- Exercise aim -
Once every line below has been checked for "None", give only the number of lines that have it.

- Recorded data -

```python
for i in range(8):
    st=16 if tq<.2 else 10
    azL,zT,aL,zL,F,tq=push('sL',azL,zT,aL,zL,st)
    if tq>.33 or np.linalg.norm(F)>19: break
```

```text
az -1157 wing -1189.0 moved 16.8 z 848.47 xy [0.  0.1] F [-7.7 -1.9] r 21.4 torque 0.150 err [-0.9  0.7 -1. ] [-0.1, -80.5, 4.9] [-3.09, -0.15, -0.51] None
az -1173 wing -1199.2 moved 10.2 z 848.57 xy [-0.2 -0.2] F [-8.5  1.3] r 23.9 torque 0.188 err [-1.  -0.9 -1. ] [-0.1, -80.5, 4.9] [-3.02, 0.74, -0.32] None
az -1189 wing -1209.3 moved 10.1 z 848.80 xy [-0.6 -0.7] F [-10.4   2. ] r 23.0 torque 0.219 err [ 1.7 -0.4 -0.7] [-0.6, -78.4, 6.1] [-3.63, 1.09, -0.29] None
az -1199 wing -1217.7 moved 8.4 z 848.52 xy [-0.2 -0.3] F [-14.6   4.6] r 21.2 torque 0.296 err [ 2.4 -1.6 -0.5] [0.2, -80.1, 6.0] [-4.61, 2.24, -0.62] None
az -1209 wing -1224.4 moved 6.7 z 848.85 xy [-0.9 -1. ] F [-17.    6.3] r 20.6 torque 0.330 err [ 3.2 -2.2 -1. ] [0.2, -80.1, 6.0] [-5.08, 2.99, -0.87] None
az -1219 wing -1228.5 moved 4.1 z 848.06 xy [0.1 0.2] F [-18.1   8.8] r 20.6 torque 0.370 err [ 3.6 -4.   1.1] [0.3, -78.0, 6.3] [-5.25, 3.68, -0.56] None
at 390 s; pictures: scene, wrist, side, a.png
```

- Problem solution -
6